# Maximum value of American call?

I’m reviewing this stuff for the first time…ouch. The maximum value of American call is <= price of the underlying, that’s how it is defined. Sure, a stock trading at \$23, will not have a call valued at more \$23, but why isn’t it this: maximum value (American call) <= Max of zero or (price of the underlying - strike price)? 1) strike price =\$20, Price=\$23, then Call=\$3 2) strike price =\$20, Price=\$20, then Call=\$0 3) strike price =\$20, Price=\$10, then Call=\$0 Why do they say it is <= \$23? I know I’m missing something…

Dreary, an option will never cost more than the underlying asset , “why spend \$24 for a call if I can buy the stock for \$23?”
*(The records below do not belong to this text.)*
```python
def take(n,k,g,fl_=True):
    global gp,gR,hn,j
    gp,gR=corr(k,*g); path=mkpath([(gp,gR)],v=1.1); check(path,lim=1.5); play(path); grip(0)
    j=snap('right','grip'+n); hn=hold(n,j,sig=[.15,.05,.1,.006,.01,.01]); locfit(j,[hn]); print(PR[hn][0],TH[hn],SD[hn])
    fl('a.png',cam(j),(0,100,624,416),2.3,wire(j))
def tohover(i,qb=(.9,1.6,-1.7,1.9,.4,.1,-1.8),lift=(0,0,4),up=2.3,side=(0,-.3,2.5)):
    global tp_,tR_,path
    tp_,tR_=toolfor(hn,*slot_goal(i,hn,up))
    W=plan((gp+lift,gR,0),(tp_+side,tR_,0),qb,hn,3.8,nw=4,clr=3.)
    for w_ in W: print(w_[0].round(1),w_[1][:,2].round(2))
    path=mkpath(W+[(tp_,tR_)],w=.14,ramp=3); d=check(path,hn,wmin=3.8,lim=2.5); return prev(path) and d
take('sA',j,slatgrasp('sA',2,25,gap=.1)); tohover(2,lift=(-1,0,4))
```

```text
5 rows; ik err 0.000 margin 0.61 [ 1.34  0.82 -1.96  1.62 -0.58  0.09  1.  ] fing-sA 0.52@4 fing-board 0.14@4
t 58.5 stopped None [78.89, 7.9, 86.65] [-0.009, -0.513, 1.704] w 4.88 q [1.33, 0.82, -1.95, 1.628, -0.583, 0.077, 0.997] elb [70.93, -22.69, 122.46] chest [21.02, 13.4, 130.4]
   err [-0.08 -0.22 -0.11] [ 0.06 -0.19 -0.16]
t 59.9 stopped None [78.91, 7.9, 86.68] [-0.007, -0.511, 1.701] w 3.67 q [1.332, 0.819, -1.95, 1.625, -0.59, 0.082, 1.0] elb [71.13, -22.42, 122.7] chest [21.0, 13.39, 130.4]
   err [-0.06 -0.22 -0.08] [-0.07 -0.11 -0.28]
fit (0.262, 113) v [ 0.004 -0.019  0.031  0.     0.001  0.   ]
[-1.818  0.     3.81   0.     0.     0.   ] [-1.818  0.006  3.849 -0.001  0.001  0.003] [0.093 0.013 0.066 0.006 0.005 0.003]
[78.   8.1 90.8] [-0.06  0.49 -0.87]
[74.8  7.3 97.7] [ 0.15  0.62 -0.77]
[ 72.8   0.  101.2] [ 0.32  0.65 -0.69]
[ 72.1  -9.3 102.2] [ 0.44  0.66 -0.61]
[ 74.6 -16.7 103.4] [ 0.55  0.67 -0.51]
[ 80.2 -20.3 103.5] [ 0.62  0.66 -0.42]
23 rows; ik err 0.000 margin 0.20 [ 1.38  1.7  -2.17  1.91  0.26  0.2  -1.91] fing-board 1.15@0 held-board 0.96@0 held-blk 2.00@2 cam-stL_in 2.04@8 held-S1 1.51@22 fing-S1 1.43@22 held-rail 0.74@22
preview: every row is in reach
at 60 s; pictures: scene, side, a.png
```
strangedays, yes, i understand that, but what is the value of the call? Of course it is less than \$23…it’s also less than \$23*2=\$46…it’s also less than \$23+\$10, etc. That’s obvious. Why isn’t it less than or equal to (Price minus strike price)?

Because (price - strike) is the payoff of the call, which cannot be related to the price (you pay it at the beginning). The relationship: The maximum value of American call is <= price of the underlying, must be held all time, if this is not the case an arbitrage can be constructed going long asset and shorting the call.
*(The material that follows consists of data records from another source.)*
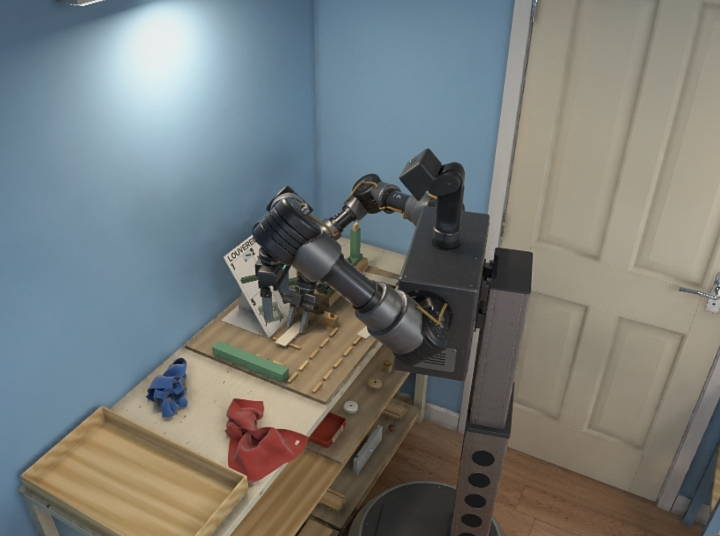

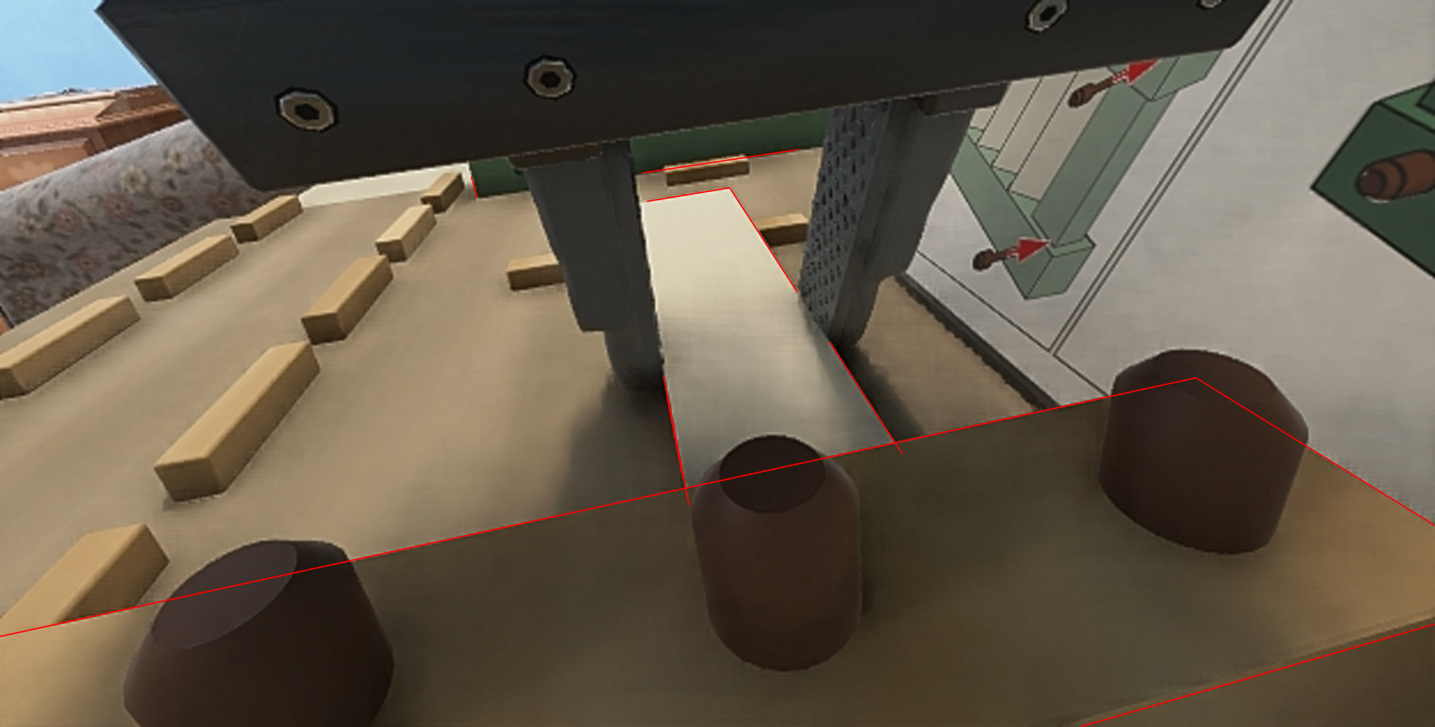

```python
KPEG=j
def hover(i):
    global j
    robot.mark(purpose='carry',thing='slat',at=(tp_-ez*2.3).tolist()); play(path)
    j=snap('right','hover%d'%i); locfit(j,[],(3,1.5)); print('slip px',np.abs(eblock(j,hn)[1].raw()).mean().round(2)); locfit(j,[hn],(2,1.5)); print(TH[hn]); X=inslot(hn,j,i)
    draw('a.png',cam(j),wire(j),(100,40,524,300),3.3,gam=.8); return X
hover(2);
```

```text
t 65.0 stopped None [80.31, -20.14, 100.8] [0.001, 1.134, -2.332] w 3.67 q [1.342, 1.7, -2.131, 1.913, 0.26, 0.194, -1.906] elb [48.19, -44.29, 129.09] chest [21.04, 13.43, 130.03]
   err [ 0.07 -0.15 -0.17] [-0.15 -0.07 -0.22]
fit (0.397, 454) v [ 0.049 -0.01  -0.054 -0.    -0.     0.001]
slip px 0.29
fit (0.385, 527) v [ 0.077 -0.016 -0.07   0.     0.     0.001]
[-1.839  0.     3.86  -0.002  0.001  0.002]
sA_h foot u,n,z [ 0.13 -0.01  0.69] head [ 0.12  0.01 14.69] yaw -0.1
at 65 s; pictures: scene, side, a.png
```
ok, got that, thanks. It is possible that strike price =\$20, Stock Price=\$23, but if this call will expire in 6 months, it will be worth more than \$3, but will never be worth more than \$23. I’m a bit rusty with options

In other words, it is true that: maximum value (American call) <= (price of the underlying - strike price), or zero AT EXPIRATION.
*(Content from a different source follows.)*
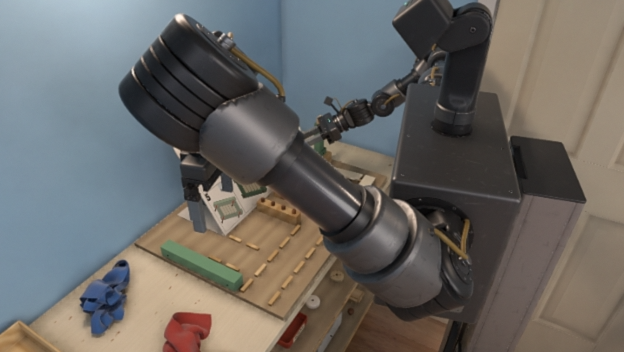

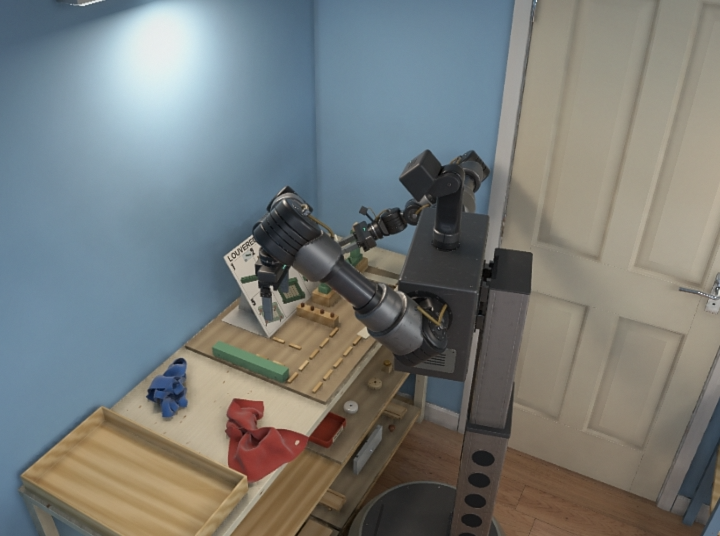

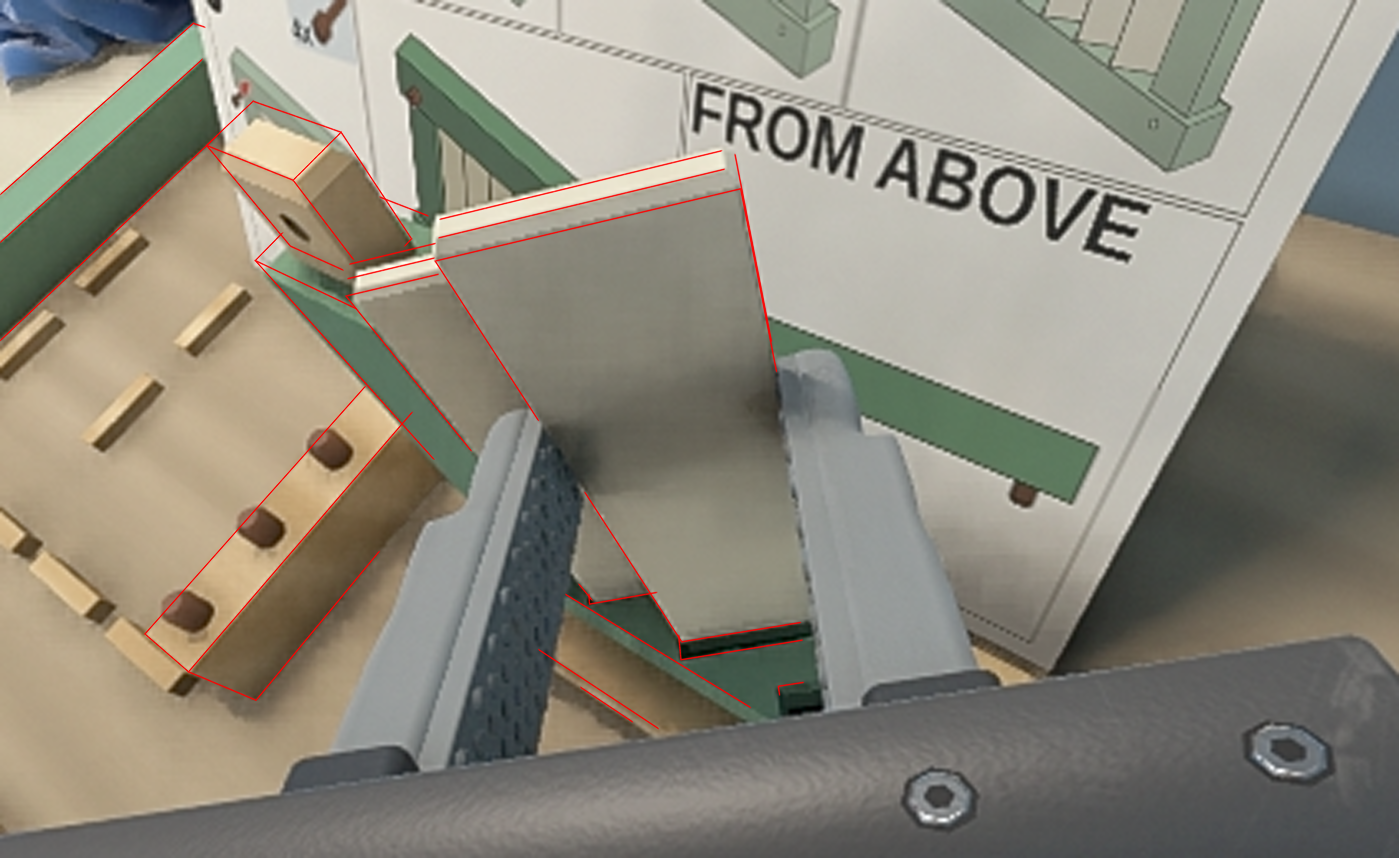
Dreary Wrote: ------------------------------------------------------- > ok, got that, thanks. > > It is possible that strike price =\$20, Stock > Price=\$23, but if this call will expire in 6 > months, it will be worth more than \$3, but will > never be worth more than \$23. I’m a bit rusty with > options of if the stock price is below the strike the call is out-of the money and the payoff zero meaning you will not exercise the option

But get this: It says that “if the underlying pays no dividends, then there is no reason to exercise early.” But: strike price =\$20, Stock Price=\$23, 1 month to maturity. Isn’t it a good reason to exercise now to lock in a \$3 gain? You could wait, but then the stock price may drop below \$23 at expiration, and you will not make \$3 profit?

Sell the call…

Ah, Joey…good point I guess that’s what I was thinking … to get out! by excerising then immediately selling, which is same as selling the call…not a good idea to start reading a big topic days before the exam!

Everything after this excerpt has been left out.